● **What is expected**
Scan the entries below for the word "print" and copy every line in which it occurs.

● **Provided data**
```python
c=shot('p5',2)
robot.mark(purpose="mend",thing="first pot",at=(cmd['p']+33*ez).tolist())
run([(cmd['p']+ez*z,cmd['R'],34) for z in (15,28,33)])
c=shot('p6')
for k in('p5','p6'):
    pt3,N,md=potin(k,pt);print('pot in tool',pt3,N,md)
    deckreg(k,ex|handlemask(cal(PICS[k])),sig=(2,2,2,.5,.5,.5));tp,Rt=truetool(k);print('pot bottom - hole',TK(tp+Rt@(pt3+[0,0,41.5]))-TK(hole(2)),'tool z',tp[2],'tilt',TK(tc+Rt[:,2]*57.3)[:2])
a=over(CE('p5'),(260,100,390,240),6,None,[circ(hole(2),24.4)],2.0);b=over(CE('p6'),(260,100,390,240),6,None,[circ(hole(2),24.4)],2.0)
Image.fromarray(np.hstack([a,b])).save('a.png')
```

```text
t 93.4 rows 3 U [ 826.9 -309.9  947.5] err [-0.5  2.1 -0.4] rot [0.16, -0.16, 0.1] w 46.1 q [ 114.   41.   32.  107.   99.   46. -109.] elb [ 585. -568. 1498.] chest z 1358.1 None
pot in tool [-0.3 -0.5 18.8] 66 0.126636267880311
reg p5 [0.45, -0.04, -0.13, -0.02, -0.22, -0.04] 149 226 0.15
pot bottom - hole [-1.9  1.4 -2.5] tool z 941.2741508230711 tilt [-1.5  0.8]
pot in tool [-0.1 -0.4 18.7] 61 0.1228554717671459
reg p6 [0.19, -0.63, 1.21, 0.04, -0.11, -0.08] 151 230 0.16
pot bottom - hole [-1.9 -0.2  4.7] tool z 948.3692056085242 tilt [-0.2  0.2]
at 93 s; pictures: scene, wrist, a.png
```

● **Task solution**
    pt3,N,md=potin(k,pt);print('pot in tool',pt3,N,md)
    deckreg(k,ex|handlemask(cal(PICS[k])),sig=(2,2,2,.5,.5,.5));tp,Rt=truetool(k);print('pot bottom - hole',TK(tp+Rt@(pt3+[0,0,41.5]))-TK(hole(2)),'tool z',tp[2],'tilt',TK(tc+Rt[:,2]*57.3)[:2])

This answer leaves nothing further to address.